The result findings revealed that inflation contributes positively to economic growth; interest rate and unemployment have a negative impact on economic growth while exchange rate only contributes positively to economic growth in the short run with a negative effect experienced in the long run. As for past GDP, the result shows that it contributes positively to current GDP.
The study concludes that past income as influenced by the macroeconomic variables contribute significantly to the current level of income in the Nigerian economy.
The study thus recommends among others that inflation targeting which would commensurate the level of economic growth should be pursued by policy makers. Also recommended was policies which would discourage the inflow of excessive foreign capital which makes exportables expensive and worsens the import dependency of the country. In addition, social policies that would encourage transfer of resources to the rural and poor areas were recommended.
Keywords: Macroeconomic determinants, Economic Growth (GDP), Inflation rate, Exchange
1.1 Background to the Study
The relationship between economic growth and macroeconomic determinants has long been a popular issue of debate in the literature of economic development (Nihat, Ali & Emrah, 2013). The importance of economic growth in Africa cannot be underestimated with most countries experiencing low growth rates. Discussions have been made on the area of economic growth among policy makers and the focus has been on developing countries and Nigeria has not been exempted from such discussions. The debate on the key drivers of economic growth has been ongoing and it is still far from over. Godwin (2007) defines economic growth as an increase in real gross domestic product (RGDP). Research on economic growth had been undertaken in both theoretical and applied work. The main aim of macroeconomic policy is to have stable prices (low inflation), low levels of debt (whether foreign or domestic), free market economy, low levels of unemployment, having an economy based on a four sector model and based on an open economy (Mbulawa, 2015). There is therefore a need to evaluate those macroeconomic determinants of economic growth of a country with Nigeria being the country of focus in this study.
The GDP is one of the measures of national income and output for a given country's economy at a given period of time. The definition of GDP is based on the total market value of all final goods and services produced within the country in a given period of time (normally one year). The evaluation process also involves the sum of value added at every stage of production (the intermediate stages) of all final commodities (goods and services) produced within a country in a given period of time monetarily (Kira, 2013). Gross Domestic Product represents the economic health of a country. GDP consists of consumer spending, investment expenditure, government spending and net exports; hence it portrays an all-inclusive picture of an economy (Nihat et al, 2013). It provides an insight to investors as it highlights the trend of the economy by comparing GDP levels as an index. GDP is not only used as an indicator for most governments and economic decision-makers for planning and policy formulation; but also it helps the investors to manage their portfolios by providing them with guidance about the state of the economy (Nihat et al, 2013).

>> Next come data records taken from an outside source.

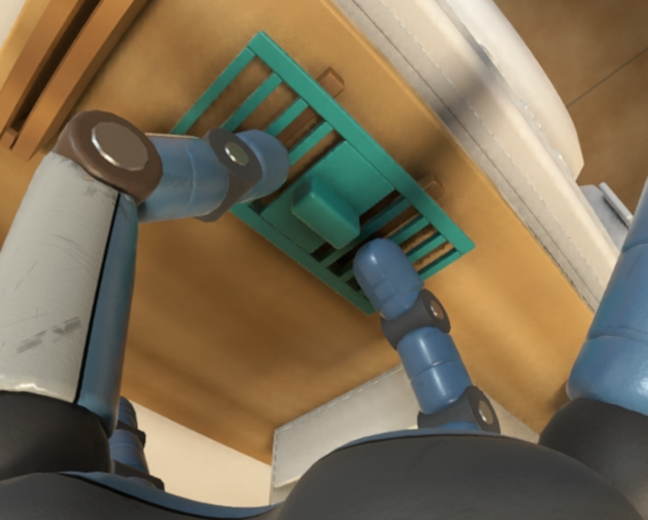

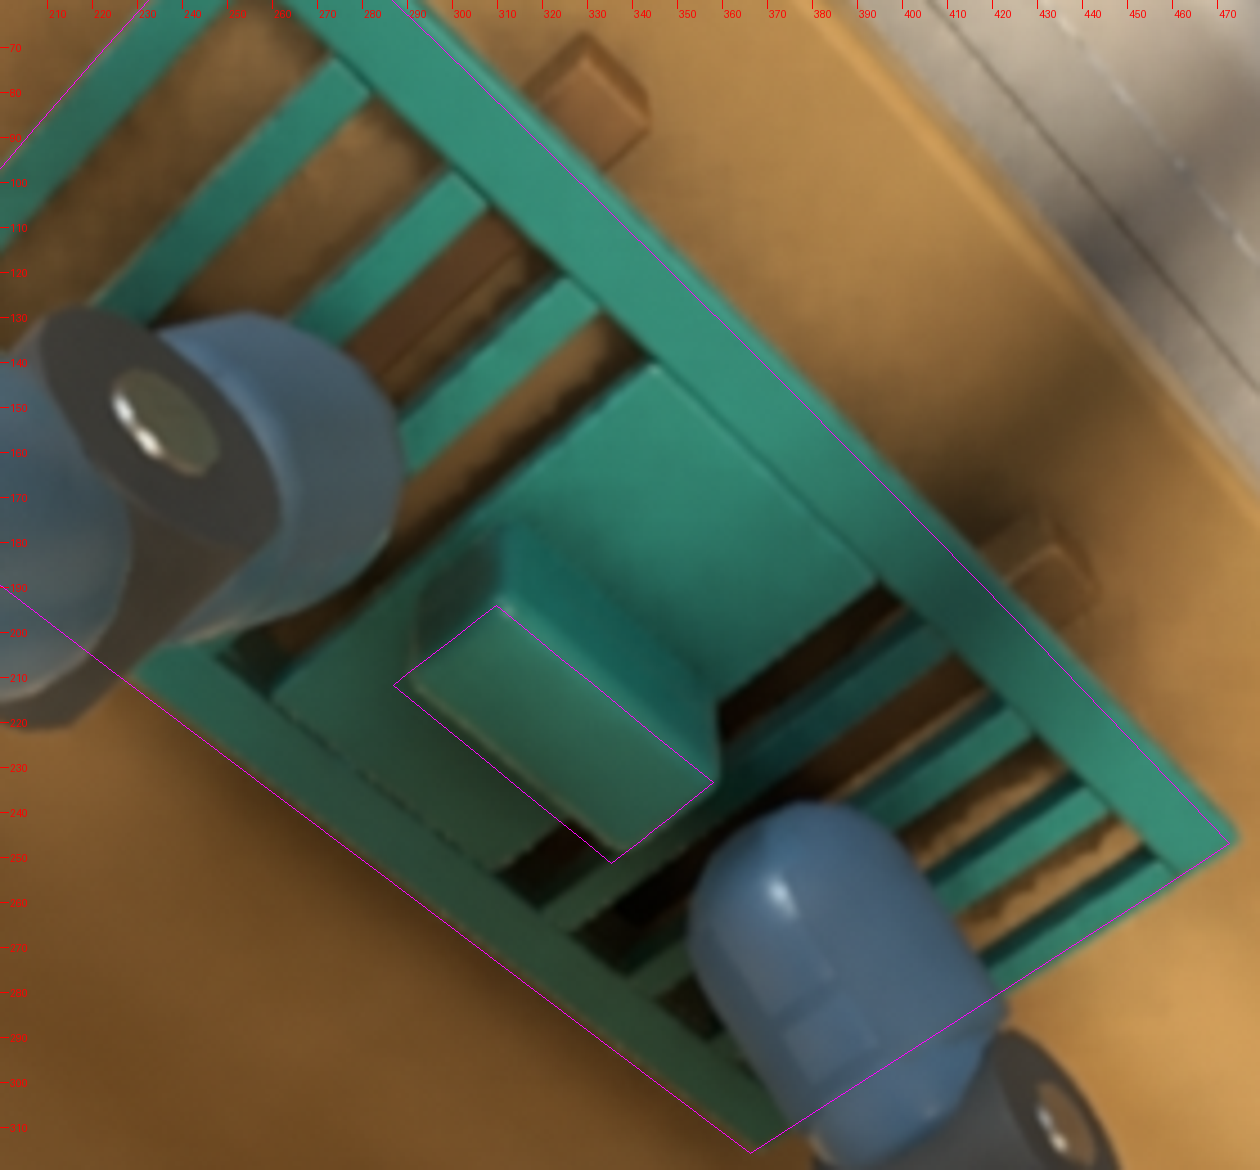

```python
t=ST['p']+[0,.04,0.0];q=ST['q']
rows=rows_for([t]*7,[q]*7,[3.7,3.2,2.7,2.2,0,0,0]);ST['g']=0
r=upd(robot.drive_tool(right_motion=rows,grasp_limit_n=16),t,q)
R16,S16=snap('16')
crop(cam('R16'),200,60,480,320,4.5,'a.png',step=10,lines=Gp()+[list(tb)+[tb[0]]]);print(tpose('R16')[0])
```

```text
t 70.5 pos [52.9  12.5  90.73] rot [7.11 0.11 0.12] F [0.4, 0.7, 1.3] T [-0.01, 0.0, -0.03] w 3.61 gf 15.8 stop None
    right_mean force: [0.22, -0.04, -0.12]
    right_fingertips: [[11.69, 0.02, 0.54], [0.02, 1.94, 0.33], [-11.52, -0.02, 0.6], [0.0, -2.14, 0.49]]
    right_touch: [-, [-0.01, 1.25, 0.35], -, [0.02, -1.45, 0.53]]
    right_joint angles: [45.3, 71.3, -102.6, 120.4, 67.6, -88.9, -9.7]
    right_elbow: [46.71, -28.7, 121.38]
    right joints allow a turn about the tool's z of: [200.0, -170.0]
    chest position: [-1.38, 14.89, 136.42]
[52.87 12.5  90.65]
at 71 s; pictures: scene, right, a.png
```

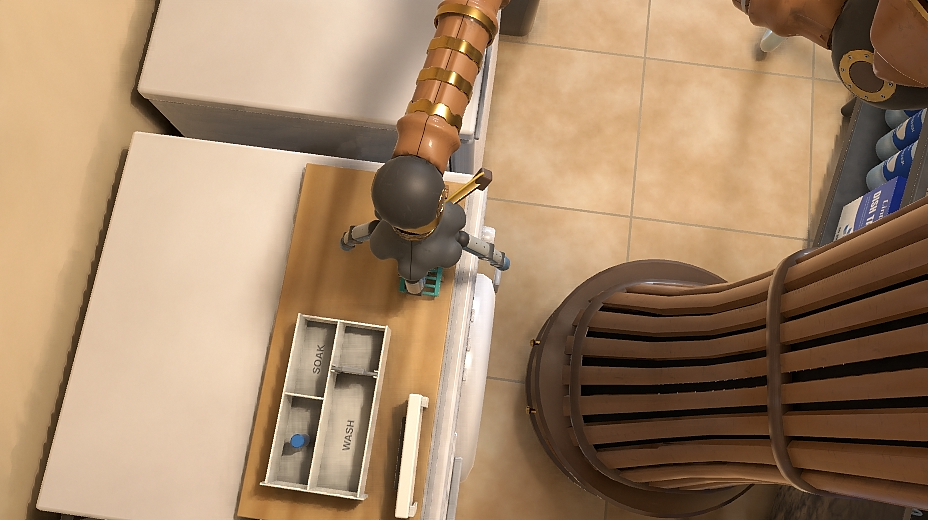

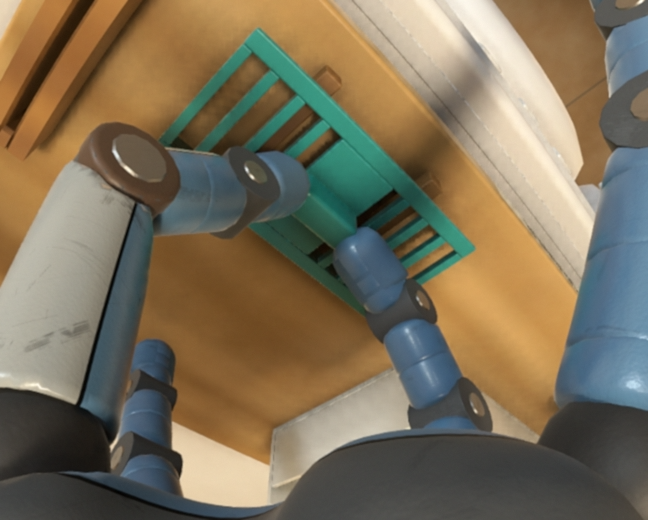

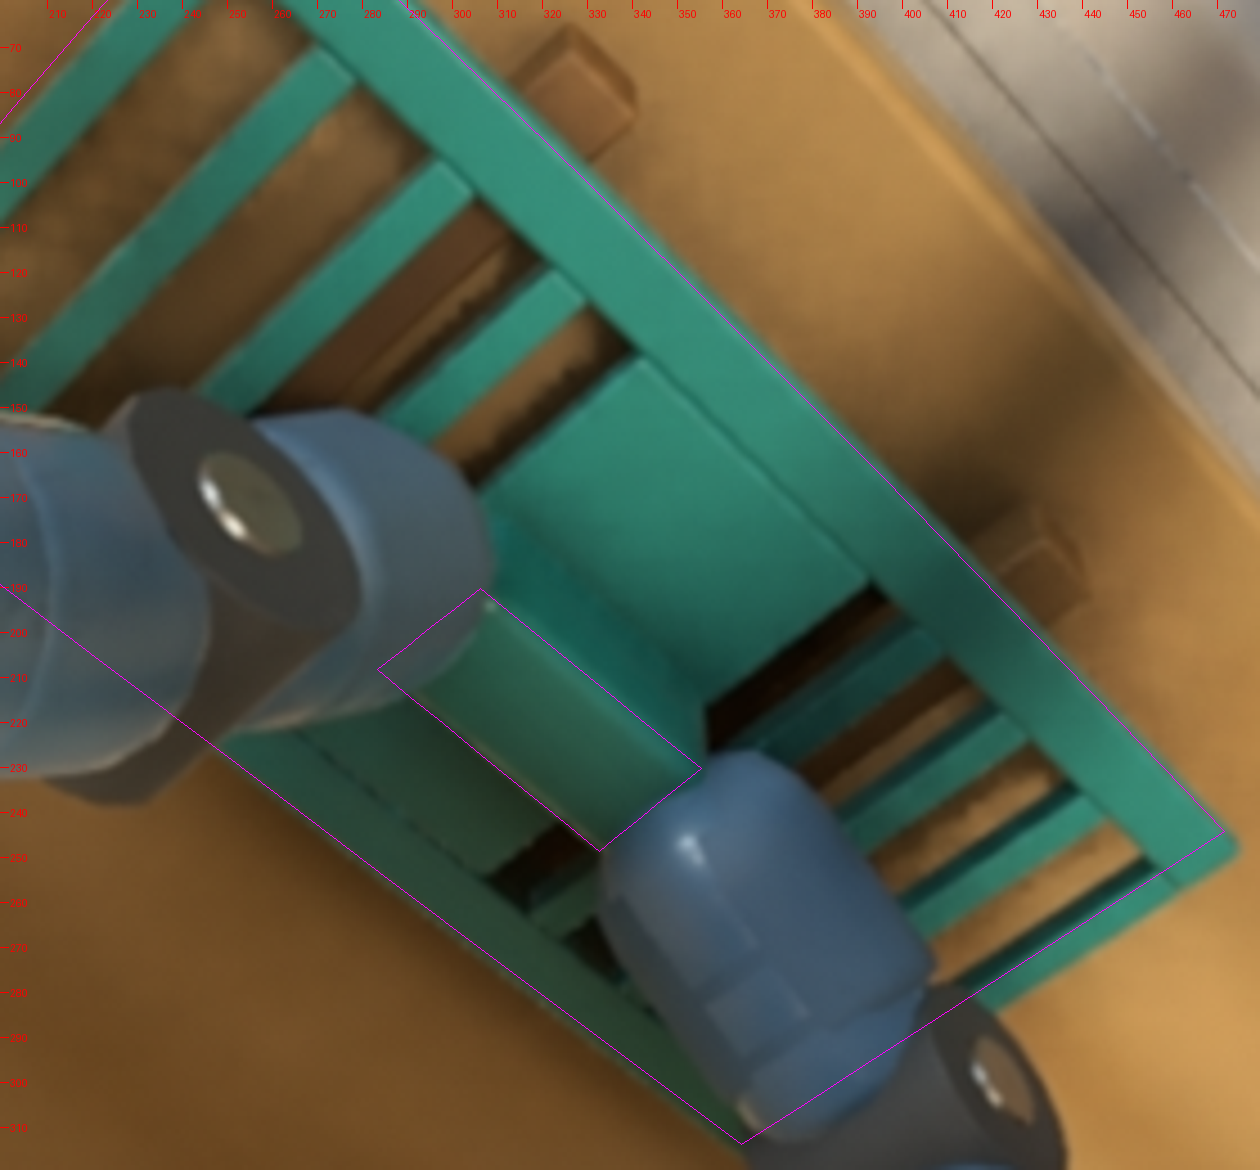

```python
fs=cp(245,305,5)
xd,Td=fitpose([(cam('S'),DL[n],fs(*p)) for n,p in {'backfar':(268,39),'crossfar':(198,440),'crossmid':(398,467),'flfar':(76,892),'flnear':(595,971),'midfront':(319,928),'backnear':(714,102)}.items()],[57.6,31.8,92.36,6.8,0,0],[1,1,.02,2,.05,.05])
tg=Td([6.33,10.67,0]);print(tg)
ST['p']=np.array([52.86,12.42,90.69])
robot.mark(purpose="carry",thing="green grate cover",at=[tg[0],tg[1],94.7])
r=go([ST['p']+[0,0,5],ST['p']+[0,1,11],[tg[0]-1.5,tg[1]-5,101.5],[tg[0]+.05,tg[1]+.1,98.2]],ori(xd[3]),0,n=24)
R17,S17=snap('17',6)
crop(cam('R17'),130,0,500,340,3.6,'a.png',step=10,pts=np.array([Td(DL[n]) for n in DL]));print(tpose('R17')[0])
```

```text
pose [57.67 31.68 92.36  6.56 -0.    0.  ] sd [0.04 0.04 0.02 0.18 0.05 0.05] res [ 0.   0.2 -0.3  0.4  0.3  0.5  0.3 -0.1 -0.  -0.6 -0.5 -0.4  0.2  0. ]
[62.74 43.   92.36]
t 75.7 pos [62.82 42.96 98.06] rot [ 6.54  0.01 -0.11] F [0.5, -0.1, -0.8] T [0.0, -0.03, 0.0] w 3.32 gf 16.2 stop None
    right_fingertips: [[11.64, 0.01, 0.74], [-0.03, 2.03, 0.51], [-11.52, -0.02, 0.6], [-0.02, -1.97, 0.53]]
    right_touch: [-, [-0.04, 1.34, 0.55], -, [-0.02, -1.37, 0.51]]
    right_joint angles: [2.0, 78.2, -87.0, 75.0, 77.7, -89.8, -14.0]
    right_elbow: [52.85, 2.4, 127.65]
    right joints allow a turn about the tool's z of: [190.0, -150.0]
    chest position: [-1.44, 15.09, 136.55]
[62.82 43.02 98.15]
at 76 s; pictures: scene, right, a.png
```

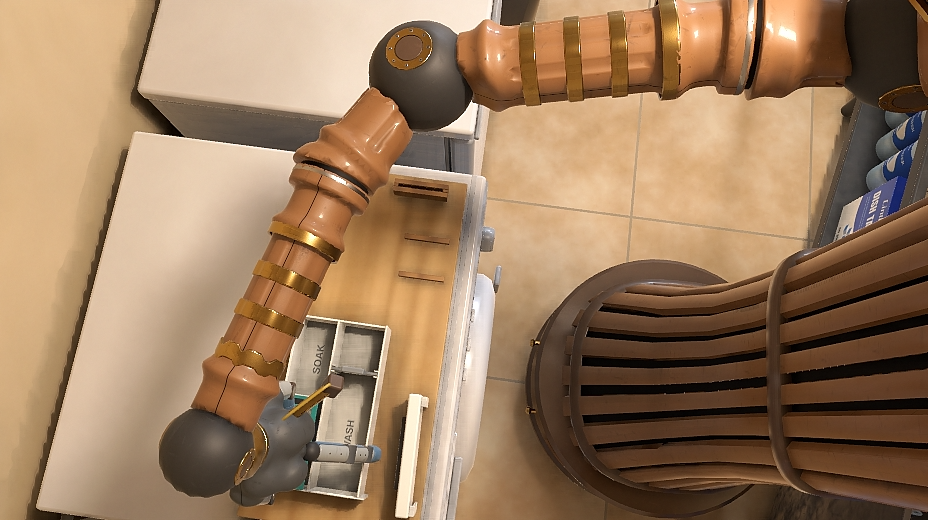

A widely accepted view in macroeconomics is that low inflation is a necessary condition for fostering economic growth. Although the debate about the precise relationship between inflation and growth remains open, the question of the existence and nature of the link between inflation and economic growth has been the subject of considerable interest and debate (Munir & Mansur, 2009). Inflation is a rise in the prices of goods and services without a corresponding increase in the value of such goods and services. Inflation remains a pervasive and persistent world problem because no economy in the world has been spared by its phenomenon. It is for this reason that making the maintenance of price stability has been a fundamental objective of macroeconomic policy. The emphasis here is that achieving the goal of price stability helps in the promotion of sustainable growth and development as well as strengthening the purchasing power of the domestic currency (Umaru & Zubairu, 2012; Ojonye, 2015). Consequently, the need to understand the relationship between inflation and economic growth of the Nigerian economy has become imperative and understanding the dynamics of inflation has become central to the achievement of price stability.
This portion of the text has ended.